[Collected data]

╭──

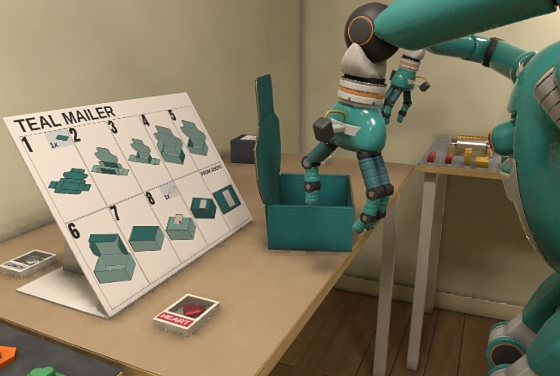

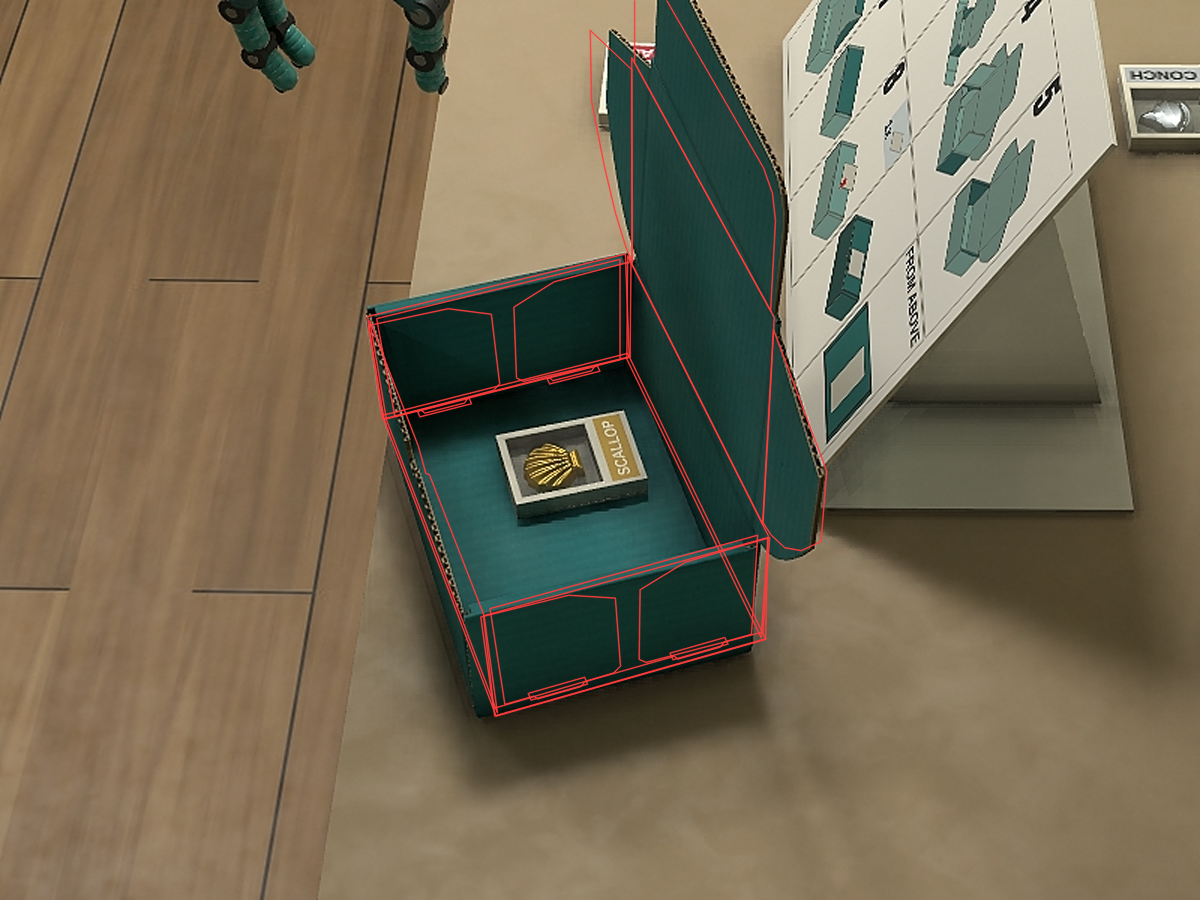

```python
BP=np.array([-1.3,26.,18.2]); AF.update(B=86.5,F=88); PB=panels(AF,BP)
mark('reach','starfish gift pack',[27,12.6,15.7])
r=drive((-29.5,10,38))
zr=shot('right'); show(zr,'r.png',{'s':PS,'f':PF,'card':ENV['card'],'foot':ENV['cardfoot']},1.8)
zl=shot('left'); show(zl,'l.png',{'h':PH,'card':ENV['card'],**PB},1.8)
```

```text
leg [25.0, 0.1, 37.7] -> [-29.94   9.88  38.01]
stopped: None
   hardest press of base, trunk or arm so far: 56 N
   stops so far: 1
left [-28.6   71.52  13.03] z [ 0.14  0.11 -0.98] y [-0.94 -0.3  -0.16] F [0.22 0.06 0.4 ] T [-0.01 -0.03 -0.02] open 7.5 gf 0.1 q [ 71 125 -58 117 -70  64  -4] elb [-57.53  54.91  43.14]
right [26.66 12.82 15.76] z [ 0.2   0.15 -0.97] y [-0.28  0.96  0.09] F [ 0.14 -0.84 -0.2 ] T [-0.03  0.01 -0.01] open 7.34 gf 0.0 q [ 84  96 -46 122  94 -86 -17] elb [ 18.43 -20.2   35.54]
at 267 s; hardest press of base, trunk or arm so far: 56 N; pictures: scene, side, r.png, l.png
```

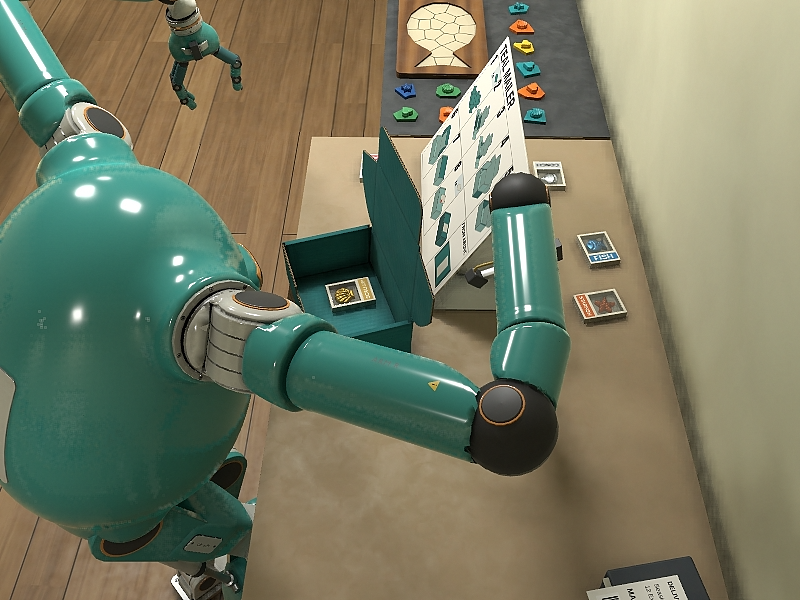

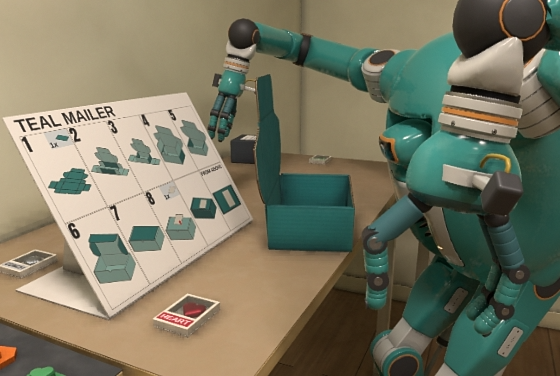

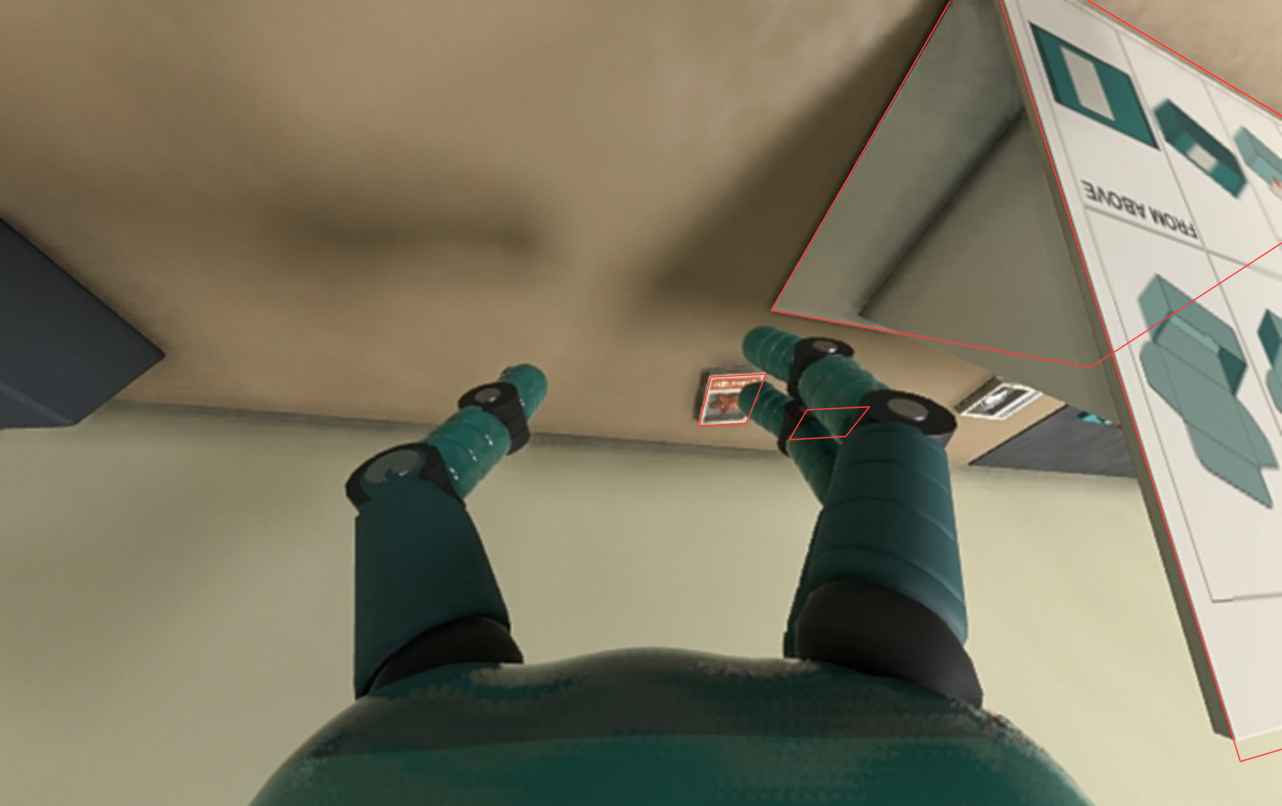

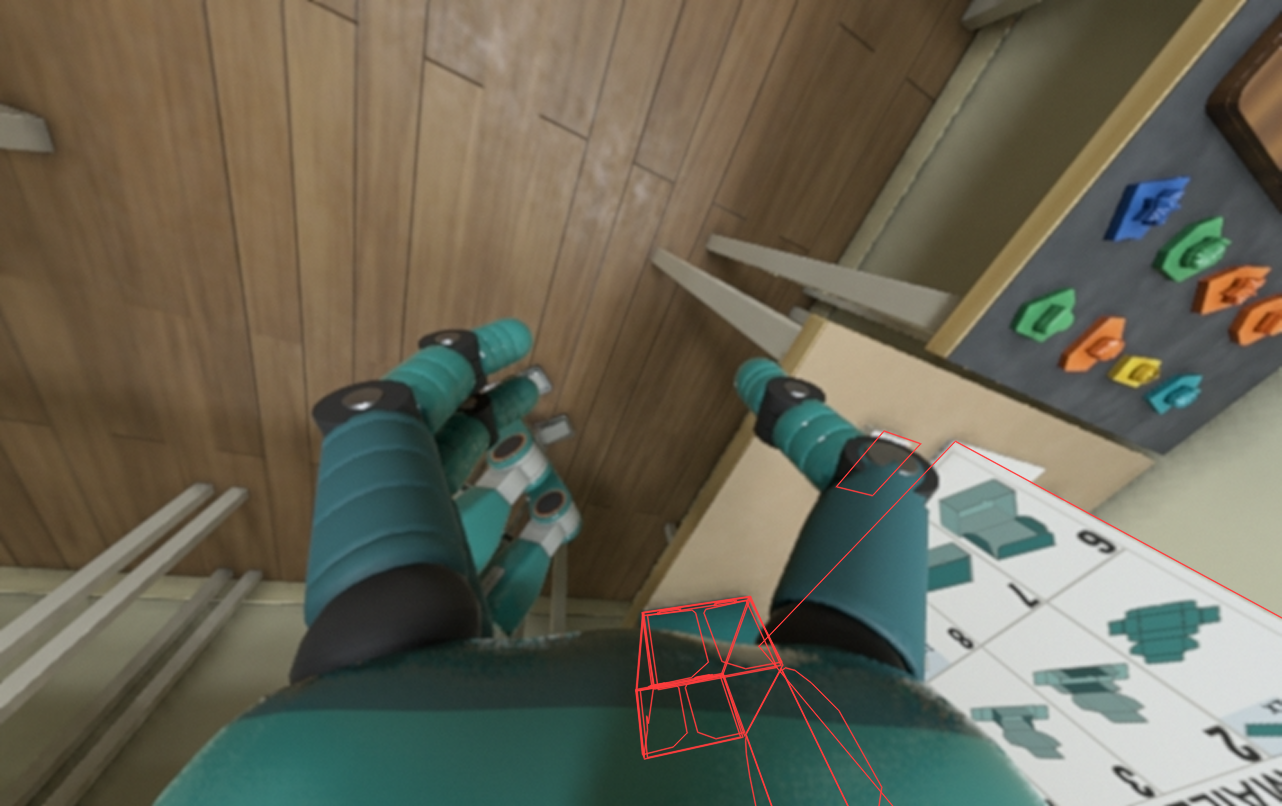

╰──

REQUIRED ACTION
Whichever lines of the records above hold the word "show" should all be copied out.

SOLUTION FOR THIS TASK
zr=shot('right'); show(zr,'r.png',{'s':PS,'f':PF,'card':ENV['card'],'foot':ENV['cardfoot']},1.8)
zl=shot('left'); show(zl,'l.png',{'h':PH,'card':ENV['card'],**PB},1.8)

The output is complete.